Ogino Y, Toriumi M, Tanaka K
Third Department of Medicine, Teikyo University School of Medicine.
Nihon Rinsho. 1996 Oct;54(10):2667-71.
Endocrine disorders associated with diabetes mellitus are described. When blood glucose control deteriorates, observed endocrine abnormalities are as follows. 1) Blood GH levels increase. This elevation is small but enough to disturb insulin secretion and glucose metabolism.

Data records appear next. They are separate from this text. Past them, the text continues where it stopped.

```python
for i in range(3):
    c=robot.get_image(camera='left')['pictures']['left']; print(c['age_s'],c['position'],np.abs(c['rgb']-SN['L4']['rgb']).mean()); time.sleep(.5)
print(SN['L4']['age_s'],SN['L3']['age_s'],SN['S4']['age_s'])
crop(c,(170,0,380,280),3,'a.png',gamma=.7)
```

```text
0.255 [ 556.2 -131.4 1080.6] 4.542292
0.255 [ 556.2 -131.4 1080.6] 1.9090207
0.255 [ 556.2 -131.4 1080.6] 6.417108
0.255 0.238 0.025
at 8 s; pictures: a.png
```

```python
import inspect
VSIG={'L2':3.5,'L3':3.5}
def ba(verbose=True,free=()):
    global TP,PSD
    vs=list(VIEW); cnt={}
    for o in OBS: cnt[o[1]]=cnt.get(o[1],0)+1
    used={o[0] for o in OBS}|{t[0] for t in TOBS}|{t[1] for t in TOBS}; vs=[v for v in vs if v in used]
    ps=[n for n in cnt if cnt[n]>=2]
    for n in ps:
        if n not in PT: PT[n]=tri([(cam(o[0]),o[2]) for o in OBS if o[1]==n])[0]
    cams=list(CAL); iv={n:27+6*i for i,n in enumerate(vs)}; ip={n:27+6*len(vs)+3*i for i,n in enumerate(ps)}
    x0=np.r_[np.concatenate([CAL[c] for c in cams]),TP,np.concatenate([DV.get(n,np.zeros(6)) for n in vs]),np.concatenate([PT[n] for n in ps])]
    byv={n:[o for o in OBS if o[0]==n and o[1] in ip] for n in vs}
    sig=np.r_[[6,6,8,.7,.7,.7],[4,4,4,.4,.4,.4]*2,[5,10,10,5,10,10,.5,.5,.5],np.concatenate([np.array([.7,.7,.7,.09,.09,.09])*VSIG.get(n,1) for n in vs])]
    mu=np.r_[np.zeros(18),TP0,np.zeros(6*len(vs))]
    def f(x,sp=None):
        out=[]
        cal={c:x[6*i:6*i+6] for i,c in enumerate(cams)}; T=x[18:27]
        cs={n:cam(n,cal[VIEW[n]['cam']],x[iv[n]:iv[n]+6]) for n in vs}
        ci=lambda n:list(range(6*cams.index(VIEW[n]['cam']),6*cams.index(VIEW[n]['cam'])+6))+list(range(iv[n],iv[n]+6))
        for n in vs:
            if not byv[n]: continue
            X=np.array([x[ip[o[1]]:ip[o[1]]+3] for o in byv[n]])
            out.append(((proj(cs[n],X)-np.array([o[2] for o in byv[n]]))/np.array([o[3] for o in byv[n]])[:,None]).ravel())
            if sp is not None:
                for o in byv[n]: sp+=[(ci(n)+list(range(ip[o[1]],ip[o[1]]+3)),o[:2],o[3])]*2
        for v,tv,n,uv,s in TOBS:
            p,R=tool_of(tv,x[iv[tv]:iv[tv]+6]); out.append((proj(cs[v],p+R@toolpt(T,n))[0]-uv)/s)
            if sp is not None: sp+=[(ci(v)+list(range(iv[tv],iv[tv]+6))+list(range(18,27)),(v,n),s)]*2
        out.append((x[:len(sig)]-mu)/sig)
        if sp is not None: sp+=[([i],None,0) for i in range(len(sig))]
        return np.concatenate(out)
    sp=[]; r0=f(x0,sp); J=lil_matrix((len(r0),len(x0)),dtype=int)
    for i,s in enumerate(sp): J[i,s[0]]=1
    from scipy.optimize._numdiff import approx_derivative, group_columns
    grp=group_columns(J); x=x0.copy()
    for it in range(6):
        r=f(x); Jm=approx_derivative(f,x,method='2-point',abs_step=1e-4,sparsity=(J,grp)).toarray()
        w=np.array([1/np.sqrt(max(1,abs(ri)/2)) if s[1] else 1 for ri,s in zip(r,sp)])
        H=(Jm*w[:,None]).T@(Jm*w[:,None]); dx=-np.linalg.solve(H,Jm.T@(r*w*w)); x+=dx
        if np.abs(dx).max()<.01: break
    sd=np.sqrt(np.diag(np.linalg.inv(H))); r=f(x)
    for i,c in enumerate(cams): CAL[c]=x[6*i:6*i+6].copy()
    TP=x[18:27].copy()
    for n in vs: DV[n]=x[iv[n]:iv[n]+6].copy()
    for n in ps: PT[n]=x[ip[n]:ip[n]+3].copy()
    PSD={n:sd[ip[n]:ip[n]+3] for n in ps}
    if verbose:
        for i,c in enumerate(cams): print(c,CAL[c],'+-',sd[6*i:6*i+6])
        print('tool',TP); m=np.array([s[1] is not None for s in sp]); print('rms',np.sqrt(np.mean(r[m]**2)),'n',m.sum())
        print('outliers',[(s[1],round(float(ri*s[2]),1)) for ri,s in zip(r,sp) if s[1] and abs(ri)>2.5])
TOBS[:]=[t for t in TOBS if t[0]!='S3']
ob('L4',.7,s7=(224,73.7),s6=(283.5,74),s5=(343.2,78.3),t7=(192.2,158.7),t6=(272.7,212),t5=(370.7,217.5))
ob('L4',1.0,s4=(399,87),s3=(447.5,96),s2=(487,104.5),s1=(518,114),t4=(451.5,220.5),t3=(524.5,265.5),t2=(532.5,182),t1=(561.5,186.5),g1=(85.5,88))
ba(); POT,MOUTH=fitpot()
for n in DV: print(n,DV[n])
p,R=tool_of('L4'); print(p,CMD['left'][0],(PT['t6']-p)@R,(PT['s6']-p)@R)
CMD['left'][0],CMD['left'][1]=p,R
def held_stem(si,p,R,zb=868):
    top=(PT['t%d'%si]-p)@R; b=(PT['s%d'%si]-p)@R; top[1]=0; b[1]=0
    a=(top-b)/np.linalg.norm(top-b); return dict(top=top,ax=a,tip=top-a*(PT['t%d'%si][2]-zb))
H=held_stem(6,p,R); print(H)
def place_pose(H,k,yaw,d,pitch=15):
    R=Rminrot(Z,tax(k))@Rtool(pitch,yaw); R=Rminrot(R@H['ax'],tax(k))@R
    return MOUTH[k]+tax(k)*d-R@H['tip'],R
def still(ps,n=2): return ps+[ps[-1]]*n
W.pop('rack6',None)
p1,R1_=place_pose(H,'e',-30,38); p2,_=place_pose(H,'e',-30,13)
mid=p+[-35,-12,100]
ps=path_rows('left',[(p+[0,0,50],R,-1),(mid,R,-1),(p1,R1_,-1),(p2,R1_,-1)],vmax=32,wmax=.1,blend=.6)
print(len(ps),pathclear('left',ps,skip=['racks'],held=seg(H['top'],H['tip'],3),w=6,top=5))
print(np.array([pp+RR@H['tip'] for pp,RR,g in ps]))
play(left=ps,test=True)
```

Plama insulin-like growth factor-1 levels decrease in spite of their strong relation with diabetic retinopathy. 2) Blood thyroid hormones show the similarity with low T3 syndrome. 3) Hyporeninemic hypoaldosteronism occurs especially with patients who have hypertension or moderate diabetic complications. 4) Plasma pancreatic glucagon levels are elevated. Amino acids induce hypersecretion but hypoglycemia fails to response normally. Glucose administration shows impaired inhibition or paradoxical hypersecretion. 5) Other plasma levels of pancreatic hormones such as gastrin, secretin, motilin and somatostatin are usually elevated.
描述了与糖尿病相关的内分泌紊乱。当血糖控制恶化时,观察到的内分泌异常如下:1)血液生长激素水平升高。这种升高幅度较小,但足以干扰胰岛素分泌和葡萄糖代谢。尽管血浆胰岛素样生长因子-1水平与糖尿病视网膜病变密切相关,但仍会降低。2)血液甲状腺激素表现出与低T3综合征相似的情况。3)低肾素性低醛固酮血症尤其发生在患有高血压或中度糖尿病并发症的患者中。4)血浆胰高血糖素水平升高。氨基酸诱导分泌过多,但低血糖时不能正常反应。给予葡萄糖显示抑制受损或反常性分泌过多。5)其他血浆胰腺激素水平,如胃泌素、促胰液素、胃动素和生长抑素通常会升高。